NIH U01 Center grant: Systems Biological Assessment of
Vaccination-induced Protective Immunity in African Children (U01)
PI: Bali Pulendran, PhD
Utilization of multi-omics to define baseline and vaccine-induced signatures that predict RTS,S vaccine immunogenicity and protection from Malaria in young children in Malawi.
Plasmodium falciparum (Pf) malaria remains a major global health problem with more than 400,000 deaths annually, mainly in young African children. The most advanced malaria vaccine candidate, RTS,S, provides only partial efficacy against clinical malaria episodes when given to young children. However, efficacy wanes within 12-18 months post vaccination, with lack of durability of antibody responses, and post-booster antibody responses are lower than following primary vaccination.
We will leverage an extraordinary opportunity to comprehensively study baseline and vaccine-induced immune responses to the RTS,S Malaria vaccine in young children through a collaboration with the Malawi International Centers of Excellence in Malaria Research (ICEMR). The World Health Organization (WHO), in partnership with the Malawian government has been administering the RTS,S vaccine in Malawi as part of a large implementation study. The Malawi ICEMR is studying the effectiveness of RTS,S to prevent malaria infection and transmission in a longitudinal cohort of children.

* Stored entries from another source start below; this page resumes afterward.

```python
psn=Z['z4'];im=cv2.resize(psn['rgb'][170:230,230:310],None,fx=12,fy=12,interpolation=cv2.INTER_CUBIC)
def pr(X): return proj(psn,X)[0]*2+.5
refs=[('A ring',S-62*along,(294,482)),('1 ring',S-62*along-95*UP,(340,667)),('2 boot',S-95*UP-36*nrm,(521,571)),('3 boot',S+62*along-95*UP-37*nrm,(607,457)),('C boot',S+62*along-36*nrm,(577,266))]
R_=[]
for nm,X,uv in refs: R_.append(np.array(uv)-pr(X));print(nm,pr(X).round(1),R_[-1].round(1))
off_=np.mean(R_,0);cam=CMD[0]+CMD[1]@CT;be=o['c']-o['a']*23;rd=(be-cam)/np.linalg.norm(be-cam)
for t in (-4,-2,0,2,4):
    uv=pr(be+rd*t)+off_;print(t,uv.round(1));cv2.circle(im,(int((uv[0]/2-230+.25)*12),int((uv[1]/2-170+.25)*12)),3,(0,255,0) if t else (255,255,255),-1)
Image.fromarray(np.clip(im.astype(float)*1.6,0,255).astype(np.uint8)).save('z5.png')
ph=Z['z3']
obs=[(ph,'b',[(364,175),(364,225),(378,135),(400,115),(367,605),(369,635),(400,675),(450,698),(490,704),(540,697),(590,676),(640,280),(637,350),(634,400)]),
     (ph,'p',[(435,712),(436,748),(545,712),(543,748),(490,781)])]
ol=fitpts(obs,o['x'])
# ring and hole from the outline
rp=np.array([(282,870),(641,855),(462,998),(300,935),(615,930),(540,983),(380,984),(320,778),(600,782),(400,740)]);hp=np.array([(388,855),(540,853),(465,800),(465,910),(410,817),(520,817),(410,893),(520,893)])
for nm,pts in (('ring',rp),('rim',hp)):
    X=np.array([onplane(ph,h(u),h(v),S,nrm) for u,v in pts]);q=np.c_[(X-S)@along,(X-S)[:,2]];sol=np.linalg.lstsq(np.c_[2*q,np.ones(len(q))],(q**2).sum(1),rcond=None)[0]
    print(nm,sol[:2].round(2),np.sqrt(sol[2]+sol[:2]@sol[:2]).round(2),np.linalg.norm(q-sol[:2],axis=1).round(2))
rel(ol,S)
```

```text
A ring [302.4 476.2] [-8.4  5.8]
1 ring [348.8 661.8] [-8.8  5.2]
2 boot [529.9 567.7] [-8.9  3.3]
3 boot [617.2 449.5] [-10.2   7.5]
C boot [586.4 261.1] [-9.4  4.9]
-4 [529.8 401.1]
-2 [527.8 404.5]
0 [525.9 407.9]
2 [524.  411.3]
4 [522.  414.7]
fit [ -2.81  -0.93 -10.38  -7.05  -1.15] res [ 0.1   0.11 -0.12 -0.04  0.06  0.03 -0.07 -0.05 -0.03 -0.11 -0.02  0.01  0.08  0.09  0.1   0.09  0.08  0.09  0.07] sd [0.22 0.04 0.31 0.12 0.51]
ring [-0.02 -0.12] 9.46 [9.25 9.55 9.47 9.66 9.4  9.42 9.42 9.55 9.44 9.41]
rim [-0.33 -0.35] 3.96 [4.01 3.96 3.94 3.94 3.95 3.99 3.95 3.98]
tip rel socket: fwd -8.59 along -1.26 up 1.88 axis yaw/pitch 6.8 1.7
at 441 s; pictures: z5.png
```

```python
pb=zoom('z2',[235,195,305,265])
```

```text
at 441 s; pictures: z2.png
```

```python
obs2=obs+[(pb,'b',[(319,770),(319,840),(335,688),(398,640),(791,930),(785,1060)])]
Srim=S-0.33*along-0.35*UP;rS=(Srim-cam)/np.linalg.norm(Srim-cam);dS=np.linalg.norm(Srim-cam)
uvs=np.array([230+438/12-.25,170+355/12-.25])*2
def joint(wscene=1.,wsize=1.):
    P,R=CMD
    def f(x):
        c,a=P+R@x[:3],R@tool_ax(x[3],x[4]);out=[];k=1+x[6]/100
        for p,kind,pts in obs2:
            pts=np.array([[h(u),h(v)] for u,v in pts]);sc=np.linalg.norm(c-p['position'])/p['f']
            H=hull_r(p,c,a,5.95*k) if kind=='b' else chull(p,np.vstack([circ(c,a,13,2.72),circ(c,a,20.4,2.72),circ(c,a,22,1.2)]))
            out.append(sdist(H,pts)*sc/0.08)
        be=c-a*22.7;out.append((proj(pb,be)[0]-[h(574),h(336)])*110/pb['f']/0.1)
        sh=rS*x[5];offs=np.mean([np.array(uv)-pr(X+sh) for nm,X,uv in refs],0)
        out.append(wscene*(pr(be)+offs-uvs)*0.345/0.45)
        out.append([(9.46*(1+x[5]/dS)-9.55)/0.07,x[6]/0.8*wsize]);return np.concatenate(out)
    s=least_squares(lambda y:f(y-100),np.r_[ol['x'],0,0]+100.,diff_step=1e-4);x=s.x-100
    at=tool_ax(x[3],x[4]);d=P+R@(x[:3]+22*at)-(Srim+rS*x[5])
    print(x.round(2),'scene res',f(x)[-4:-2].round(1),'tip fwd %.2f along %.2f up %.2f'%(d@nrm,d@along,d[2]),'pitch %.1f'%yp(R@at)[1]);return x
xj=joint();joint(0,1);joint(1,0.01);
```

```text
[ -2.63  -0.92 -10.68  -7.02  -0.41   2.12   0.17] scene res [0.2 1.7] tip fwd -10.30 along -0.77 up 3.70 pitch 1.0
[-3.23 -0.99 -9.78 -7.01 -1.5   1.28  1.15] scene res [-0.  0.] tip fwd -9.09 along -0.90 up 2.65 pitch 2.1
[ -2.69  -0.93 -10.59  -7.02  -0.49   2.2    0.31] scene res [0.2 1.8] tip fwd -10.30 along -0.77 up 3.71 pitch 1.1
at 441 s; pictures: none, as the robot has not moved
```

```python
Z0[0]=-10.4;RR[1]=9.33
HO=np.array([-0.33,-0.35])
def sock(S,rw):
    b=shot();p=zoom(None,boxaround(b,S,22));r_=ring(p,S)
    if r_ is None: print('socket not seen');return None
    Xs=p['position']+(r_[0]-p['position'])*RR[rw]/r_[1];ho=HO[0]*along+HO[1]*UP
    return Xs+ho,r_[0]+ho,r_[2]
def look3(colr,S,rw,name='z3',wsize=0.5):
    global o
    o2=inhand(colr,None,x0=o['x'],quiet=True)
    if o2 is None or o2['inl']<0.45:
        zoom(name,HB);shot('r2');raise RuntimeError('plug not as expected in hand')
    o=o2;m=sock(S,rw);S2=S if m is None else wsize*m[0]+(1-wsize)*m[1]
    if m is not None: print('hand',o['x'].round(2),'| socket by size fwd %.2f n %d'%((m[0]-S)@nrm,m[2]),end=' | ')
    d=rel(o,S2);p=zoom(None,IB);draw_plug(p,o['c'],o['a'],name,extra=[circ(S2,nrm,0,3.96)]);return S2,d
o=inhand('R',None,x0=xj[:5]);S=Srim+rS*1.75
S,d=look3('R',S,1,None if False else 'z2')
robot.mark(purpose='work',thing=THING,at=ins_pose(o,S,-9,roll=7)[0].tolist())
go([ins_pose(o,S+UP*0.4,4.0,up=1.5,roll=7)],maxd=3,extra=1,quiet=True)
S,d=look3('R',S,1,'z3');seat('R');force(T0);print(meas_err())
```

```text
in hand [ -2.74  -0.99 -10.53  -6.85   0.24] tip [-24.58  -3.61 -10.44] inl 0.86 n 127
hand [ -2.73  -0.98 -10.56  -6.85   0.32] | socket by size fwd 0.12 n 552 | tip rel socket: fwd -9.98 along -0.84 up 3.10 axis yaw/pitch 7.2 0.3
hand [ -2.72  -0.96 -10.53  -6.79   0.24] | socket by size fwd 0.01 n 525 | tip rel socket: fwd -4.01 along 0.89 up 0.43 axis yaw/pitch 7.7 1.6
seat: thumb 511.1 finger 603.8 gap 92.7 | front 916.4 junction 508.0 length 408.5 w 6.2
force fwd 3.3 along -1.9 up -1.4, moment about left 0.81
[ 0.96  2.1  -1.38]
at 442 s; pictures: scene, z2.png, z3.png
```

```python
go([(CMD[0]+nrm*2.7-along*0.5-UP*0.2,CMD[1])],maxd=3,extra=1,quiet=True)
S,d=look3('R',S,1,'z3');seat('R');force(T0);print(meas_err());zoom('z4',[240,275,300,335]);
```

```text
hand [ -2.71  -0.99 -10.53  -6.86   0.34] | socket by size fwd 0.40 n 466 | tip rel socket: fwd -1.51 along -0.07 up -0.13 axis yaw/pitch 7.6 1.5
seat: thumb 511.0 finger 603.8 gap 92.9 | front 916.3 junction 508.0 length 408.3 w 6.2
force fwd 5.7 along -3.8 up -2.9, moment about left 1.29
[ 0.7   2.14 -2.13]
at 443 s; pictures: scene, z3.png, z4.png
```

We will collect systems level data using cutting edge tools, including cytometry by time of flight with epigenetic profiling (EpiTOF), plasma metabolomics, single-cell RNA-sequencing, and single-cell ATAC-seq. Vaccine immunogenicity will be assessed by measuring both the magnitude and quality of the RTS,S-specific humoral and cellular immune response. State-of-the-art computational pipelines will be applied to define molecular signatures that predict vaccine immunogenicity and protection.